Wednesday 6 May 2015

The Whirlwind

And with that the Whirlwind had gone.

Living life with a travelling husband is taking some time in adjustment. A new sales role, in a territory that covers all of New South Wales and ACT, has taken Mr D away from the family home for longer than he has ever been before. Coupled with that, a Sydney house that needed work before advertising on the rental market and you have a family with the shadow of Mr D that occasionally appears on small backlit screens before bedtime.

Let me clarify, that this arrangement doesn't please him, in fact, I think he misses his family more than I do when I'm away (or maybe I'm just not away often enough to miss them) and always pines for the day when he can be at home and enjoy spending time with us.

So hence the aforementioned 'adjustment'. We both are treading new ground in this arrangement and having to change our ways slightly to accommodate the new normal. Rather than family time at the end of each day, all our family time has to happen during the days that Dad is home, which is mostly weekends.

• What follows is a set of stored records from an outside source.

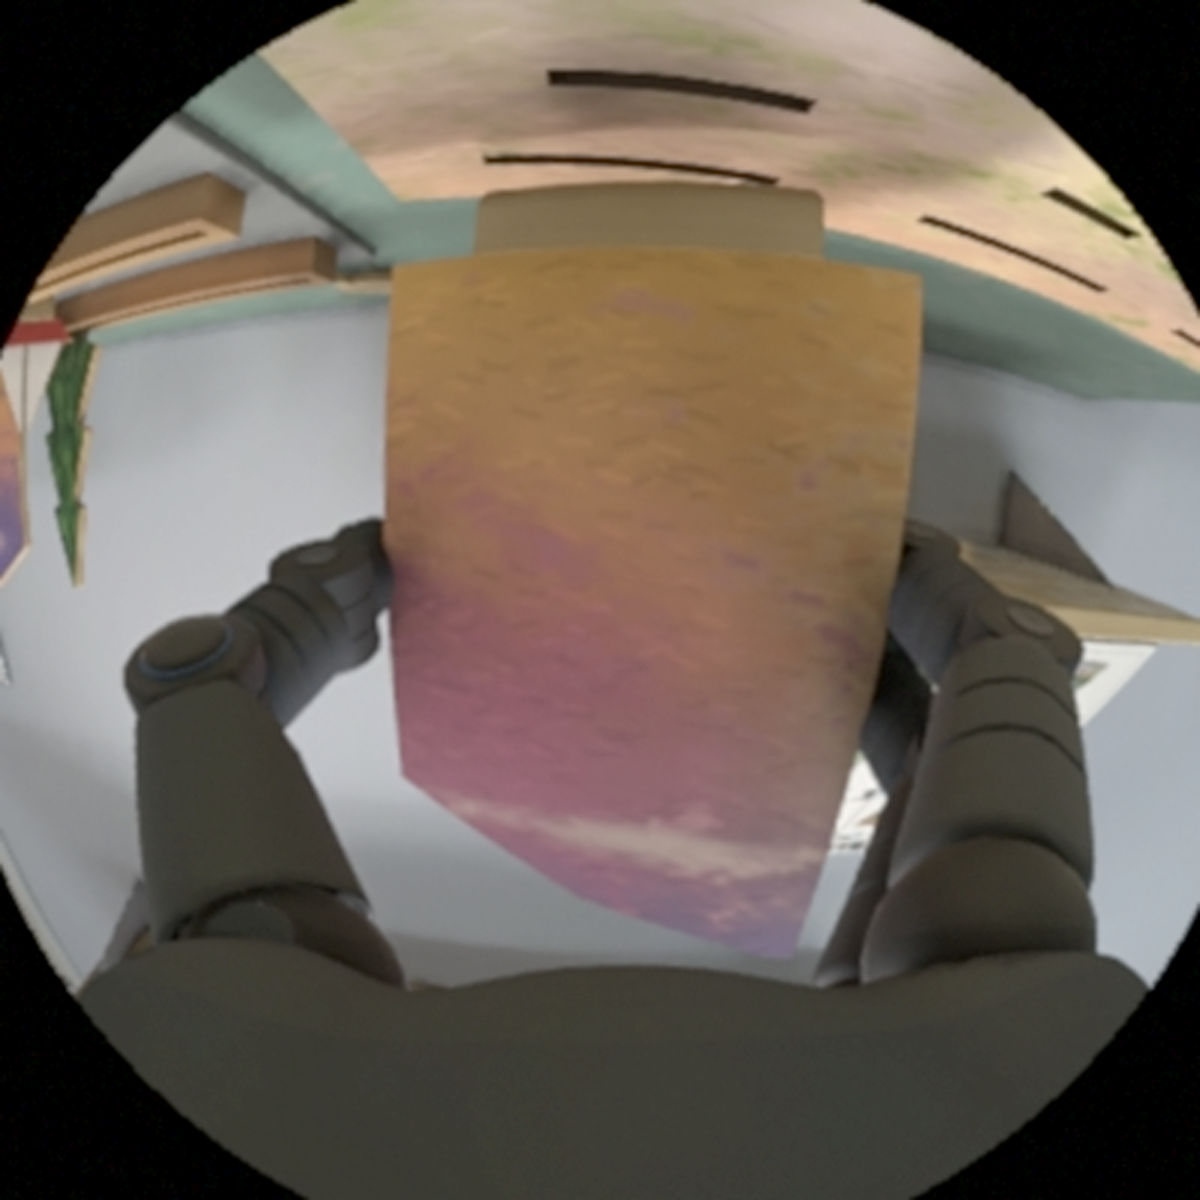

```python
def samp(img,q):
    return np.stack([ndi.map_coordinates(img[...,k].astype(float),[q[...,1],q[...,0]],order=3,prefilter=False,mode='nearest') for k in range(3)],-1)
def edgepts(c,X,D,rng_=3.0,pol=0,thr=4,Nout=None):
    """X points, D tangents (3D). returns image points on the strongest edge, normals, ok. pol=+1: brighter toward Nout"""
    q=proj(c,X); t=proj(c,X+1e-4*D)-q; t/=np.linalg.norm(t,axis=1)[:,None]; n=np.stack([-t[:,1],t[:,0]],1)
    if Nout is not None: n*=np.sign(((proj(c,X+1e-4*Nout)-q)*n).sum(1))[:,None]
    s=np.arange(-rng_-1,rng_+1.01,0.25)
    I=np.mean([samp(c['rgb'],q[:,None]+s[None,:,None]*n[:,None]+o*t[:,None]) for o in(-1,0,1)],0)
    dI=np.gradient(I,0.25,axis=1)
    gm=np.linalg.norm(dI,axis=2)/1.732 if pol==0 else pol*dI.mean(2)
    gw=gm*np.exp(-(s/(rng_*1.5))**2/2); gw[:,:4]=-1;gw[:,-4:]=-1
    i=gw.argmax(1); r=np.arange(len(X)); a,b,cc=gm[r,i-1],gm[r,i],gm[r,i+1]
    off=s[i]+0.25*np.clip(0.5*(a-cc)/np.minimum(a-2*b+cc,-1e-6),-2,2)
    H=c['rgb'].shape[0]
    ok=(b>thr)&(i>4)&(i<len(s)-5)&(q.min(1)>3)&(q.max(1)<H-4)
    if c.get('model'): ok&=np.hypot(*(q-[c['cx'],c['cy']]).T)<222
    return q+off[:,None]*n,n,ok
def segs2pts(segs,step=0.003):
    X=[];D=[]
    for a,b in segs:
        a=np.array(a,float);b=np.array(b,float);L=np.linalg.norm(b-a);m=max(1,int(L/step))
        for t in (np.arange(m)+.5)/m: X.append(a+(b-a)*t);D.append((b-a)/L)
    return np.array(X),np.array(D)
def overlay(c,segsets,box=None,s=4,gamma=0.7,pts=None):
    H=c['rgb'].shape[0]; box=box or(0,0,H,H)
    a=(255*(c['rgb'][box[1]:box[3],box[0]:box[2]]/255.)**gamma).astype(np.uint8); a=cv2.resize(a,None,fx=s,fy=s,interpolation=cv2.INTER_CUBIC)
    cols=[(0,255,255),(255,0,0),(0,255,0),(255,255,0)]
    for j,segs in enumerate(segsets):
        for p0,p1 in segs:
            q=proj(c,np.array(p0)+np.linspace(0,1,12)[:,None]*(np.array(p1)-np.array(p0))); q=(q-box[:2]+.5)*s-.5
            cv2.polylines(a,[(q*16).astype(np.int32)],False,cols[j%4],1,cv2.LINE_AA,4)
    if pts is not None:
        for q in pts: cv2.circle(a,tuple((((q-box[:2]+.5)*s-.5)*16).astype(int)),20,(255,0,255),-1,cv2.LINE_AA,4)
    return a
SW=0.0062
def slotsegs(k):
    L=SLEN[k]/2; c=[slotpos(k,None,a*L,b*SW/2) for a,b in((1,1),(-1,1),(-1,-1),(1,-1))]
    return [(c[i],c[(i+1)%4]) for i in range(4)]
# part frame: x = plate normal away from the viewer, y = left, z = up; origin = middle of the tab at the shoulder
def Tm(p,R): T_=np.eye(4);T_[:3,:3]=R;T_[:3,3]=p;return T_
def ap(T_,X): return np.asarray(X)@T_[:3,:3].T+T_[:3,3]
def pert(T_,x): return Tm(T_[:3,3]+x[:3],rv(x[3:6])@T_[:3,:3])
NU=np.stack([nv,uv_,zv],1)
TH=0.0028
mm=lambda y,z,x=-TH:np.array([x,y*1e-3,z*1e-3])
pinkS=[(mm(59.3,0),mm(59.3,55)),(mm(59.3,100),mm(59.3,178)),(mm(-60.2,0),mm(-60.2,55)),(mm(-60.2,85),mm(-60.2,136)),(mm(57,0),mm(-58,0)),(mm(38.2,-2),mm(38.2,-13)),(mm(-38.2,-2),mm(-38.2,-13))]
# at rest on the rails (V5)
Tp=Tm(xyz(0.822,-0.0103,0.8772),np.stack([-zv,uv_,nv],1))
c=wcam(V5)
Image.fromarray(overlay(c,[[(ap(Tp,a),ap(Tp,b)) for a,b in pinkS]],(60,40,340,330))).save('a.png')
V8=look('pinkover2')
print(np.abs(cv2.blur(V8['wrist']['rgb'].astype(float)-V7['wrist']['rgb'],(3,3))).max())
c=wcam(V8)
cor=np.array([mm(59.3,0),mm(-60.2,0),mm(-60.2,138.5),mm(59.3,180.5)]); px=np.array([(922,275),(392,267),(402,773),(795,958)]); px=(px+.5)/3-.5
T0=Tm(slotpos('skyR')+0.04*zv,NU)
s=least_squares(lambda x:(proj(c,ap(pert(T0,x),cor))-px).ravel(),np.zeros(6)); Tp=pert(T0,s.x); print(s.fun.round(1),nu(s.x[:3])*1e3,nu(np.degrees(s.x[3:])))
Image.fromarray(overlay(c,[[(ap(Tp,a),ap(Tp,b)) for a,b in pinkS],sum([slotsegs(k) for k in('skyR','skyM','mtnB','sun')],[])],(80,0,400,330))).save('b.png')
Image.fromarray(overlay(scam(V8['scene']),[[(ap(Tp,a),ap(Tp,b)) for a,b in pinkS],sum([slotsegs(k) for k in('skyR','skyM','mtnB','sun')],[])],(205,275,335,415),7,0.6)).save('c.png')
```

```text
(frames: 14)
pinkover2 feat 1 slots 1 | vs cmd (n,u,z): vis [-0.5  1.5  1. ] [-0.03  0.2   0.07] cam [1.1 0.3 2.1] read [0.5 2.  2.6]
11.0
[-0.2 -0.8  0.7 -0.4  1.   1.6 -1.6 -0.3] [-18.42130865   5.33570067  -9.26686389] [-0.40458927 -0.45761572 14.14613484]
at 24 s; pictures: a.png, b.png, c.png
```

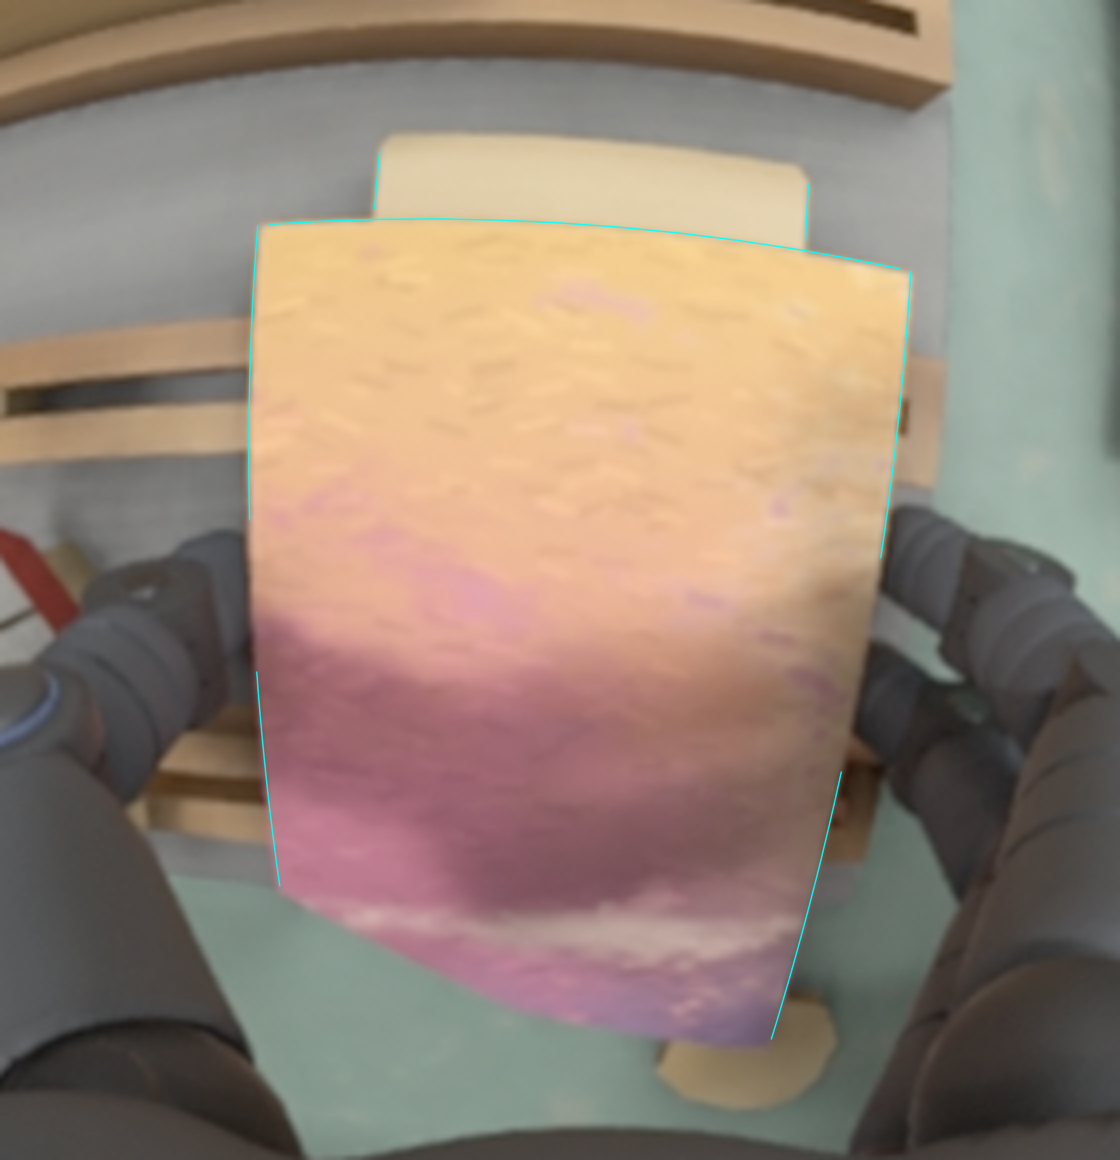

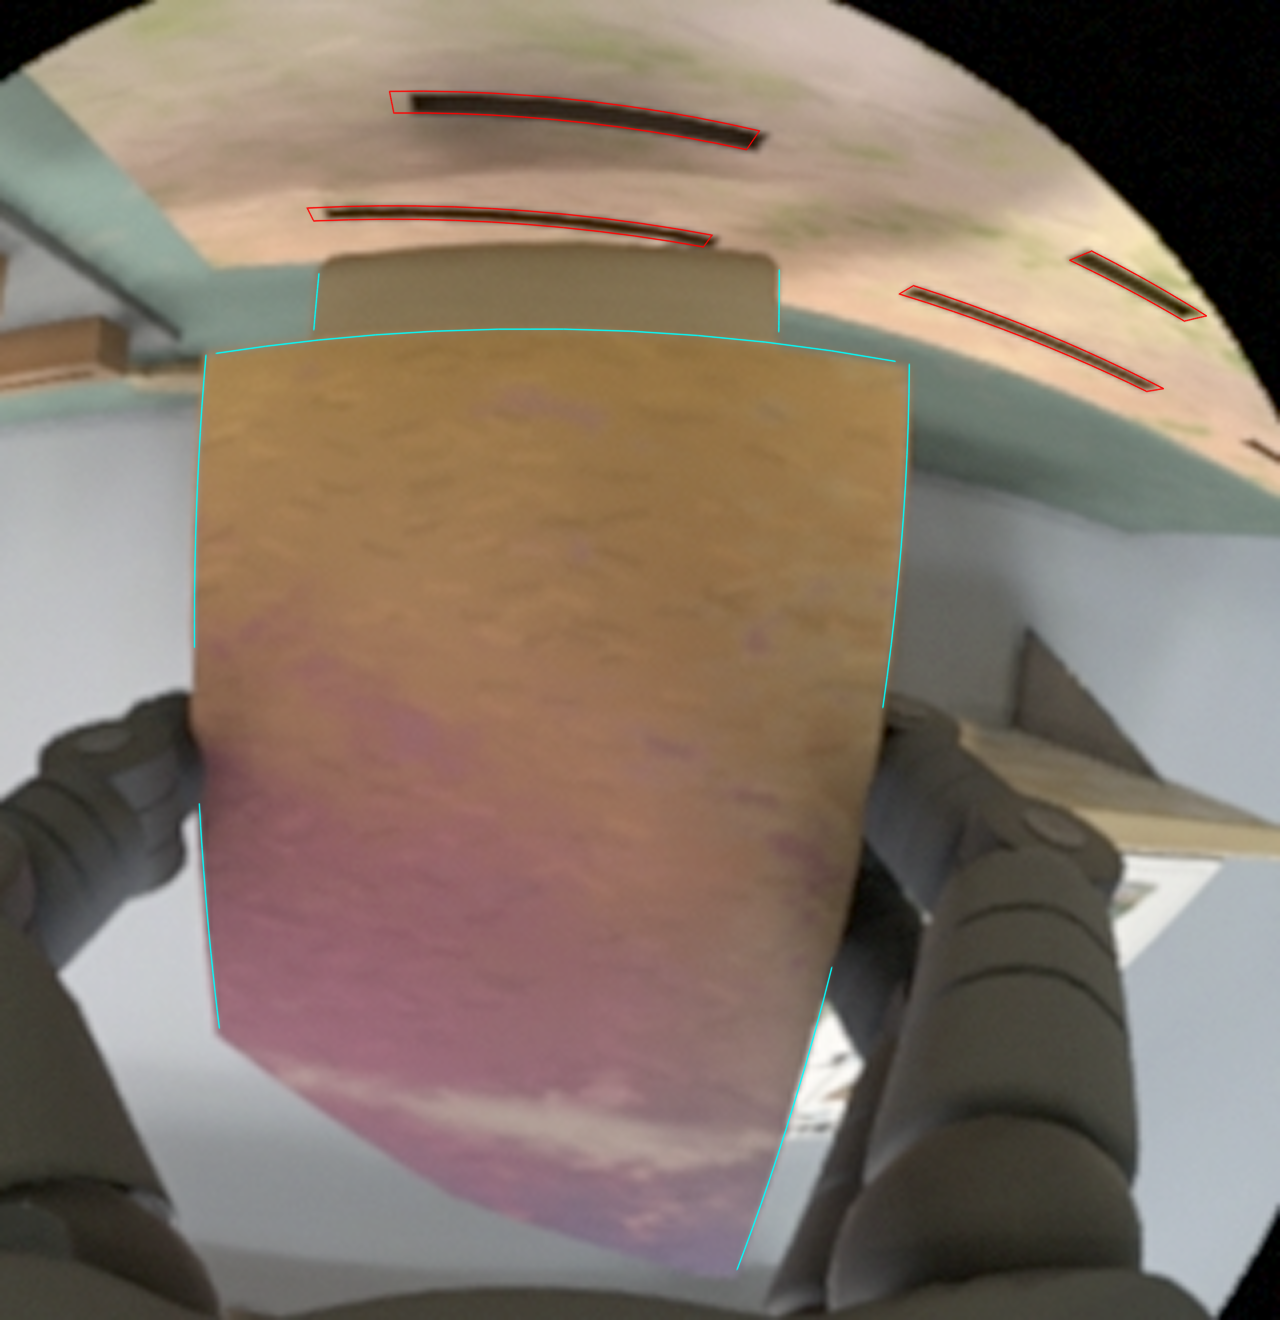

Let me give you a little background on the dynamics. I'm not a control freak. Housework is there to be done if it really needs doing, and if it can wait till tomorrow then all the better. There are a million things that are mentally captivating for me than putting random things in their places (again, for the fortieth time that week) and cleaning bench tops. I don't mind cooking (baking is probably my favourite task in the kitchen) but please don't ask me to decide what to make for dinner. Again. Cheese toasties sound good, don't they?

My previous job of Office Assistant in a busy school office was the perfect excuse for procrastinating on the things that needed doing at home. I did the bare necessities, but sorting that overloaded shelf and vacuuming the blinds didn't emerge on my 'must do this weekend' list. Usually that list comprised of 'buy food, wash uniforms and tumble dry' - the last item was to avoid having to add 'ironing' to the list. I wiped over the bathroom mirror when we had trouble seeing our reflection but I confess I couldn't tell you the last time I washed the floor. To be honest, (and I'm sure I'm not alone, though I need help if I am) work was far more exciting than keeping the house.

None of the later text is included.